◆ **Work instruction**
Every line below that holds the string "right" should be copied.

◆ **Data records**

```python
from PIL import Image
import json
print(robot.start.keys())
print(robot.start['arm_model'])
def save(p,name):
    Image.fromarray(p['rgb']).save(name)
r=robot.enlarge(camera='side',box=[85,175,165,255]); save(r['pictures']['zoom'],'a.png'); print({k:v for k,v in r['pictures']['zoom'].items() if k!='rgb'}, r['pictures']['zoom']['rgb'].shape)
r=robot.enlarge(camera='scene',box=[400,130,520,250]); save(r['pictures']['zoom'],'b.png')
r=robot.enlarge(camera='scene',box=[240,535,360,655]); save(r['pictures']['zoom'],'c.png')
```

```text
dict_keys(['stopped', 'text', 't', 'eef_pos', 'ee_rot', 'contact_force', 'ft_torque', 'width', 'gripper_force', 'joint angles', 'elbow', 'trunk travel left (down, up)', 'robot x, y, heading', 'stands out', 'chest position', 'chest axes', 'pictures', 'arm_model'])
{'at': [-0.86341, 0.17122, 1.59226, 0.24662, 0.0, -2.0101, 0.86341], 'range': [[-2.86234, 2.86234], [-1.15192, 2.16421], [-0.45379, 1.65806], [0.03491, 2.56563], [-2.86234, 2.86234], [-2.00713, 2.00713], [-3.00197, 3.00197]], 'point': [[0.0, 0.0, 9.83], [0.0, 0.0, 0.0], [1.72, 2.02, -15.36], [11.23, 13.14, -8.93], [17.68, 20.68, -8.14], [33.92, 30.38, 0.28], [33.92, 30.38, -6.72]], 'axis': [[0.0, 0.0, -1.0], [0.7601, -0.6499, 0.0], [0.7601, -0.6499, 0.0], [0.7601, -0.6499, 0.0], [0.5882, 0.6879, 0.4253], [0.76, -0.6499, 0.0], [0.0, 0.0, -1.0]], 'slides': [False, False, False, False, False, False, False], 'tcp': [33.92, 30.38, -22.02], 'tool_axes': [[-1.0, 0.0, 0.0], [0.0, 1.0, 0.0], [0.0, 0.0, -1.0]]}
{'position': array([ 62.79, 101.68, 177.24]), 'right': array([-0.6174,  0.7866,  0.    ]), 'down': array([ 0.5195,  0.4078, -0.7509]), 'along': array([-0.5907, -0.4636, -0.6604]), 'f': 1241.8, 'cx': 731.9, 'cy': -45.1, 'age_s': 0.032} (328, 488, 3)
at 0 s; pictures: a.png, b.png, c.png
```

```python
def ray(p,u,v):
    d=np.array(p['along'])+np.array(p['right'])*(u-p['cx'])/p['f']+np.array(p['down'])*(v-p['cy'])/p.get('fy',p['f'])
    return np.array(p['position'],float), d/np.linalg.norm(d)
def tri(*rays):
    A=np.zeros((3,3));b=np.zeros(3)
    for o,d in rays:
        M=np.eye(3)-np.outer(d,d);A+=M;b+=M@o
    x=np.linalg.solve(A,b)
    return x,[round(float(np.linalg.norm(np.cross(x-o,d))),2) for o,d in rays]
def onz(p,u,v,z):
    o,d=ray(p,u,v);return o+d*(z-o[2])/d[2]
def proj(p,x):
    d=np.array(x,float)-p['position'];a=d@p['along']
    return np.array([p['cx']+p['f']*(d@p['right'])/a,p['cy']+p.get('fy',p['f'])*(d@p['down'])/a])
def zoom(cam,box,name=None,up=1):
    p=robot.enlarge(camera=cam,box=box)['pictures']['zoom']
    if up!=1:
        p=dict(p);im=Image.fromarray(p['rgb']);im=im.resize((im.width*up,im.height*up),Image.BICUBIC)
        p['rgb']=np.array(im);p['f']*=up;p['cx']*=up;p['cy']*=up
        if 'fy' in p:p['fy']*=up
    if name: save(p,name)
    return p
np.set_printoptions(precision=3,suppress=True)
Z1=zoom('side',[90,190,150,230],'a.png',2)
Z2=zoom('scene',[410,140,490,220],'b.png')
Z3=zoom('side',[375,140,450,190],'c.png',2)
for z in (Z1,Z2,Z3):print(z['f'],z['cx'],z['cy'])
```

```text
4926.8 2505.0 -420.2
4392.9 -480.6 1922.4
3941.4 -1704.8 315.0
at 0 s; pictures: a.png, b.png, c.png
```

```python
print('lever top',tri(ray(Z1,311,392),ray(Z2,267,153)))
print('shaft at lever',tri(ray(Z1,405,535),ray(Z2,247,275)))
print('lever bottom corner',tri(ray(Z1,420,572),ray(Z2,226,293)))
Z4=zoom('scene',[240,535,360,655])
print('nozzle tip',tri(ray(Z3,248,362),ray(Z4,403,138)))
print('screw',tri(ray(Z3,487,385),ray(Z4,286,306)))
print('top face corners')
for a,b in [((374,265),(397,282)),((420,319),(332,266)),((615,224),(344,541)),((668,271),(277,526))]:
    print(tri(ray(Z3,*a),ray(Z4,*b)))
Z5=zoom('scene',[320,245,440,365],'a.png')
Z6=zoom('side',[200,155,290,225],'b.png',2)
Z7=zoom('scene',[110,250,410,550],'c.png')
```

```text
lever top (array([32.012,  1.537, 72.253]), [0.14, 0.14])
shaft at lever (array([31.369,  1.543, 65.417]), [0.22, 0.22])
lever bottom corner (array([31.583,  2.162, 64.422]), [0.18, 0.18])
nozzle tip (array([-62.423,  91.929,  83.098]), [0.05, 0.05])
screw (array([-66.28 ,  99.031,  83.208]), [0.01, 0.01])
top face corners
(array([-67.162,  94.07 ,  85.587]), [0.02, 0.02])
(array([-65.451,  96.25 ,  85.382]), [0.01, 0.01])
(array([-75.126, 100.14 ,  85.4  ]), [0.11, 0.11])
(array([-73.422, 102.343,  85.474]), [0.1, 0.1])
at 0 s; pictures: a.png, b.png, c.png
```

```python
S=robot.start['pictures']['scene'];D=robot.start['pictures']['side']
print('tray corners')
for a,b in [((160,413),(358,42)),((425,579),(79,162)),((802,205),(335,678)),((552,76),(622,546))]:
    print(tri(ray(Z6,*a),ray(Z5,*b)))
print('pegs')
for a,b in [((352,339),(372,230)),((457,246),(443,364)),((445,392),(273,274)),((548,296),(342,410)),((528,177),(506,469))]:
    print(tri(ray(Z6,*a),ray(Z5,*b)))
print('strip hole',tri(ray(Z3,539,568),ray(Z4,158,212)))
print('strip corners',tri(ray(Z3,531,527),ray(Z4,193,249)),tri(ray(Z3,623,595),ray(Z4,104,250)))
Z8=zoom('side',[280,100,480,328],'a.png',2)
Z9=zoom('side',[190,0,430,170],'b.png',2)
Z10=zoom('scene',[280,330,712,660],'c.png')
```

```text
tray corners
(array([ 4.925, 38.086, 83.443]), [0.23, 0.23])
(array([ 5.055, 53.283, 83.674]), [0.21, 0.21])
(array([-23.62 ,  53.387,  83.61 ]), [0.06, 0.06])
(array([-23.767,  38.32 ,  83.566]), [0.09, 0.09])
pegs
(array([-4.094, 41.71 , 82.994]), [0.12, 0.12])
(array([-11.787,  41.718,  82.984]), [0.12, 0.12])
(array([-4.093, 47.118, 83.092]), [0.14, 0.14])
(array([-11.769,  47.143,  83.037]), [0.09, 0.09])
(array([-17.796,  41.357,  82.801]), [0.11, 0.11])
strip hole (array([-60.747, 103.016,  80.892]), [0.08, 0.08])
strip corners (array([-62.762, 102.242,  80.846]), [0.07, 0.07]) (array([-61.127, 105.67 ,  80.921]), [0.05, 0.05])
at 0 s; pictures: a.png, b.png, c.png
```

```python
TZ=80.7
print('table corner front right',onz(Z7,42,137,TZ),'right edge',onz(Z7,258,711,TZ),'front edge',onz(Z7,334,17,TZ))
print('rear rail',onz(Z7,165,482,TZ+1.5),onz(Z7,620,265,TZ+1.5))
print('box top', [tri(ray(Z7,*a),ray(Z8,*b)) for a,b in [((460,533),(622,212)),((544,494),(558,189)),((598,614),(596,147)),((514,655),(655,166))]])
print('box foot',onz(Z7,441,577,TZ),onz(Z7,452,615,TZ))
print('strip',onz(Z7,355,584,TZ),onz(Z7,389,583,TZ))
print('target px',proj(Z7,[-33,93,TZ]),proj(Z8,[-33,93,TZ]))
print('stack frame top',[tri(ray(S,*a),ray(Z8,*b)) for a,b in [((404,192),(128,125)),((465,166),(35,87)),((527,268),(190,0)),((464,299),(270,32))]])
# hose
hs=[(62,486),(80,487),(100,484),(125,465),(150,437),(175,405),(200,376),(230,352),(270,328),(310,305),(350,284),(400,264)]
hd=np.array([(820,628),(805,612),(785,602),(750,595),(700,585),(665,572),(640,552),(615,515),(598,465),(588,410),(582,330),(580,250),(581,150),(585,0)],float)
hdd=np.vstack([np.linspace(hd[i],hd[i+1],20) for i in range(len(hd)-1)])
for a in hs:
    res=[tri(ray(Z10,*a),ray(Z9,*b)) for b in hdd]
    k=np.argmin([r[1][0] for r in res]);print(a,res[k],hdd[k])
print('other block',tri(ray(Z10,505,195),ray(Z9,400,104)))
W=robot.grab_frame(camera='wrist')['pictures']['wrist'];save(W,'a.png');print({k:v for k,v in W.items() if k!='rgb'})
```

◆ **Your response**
{'position': array([ 62.79, 101.68, 177.24]), 'right': array([-0.6174,  0.7866,  0.    ]), 'down': array([ 0.5195,  0.4078, -0.7509]), 'along': array([-0.5907, -0.4636, -0.6604]), 'f': 1241.8, 'cx': 731.9, 'cy': -45.1, 'age_s': 0.032} (328, 488, 3)
    d=np.array(p['along'])+np.array(p['right'])*(u-p['cx'])/p['f']+np.array(p['down'])*(v-p['cy'])/p.get('fy',p['f'])
    return np.array([p['cx']+p['f']*(d@p['right'])/a,p['cy']+p.get('fy',p['f'])*(d@p['down'])/a])
print('table corner front right',onz(Z7,42,137,TZ),'right edge',onz(Z7,258,711,TZ),'front edge',onz(Z7,334,17,TZ))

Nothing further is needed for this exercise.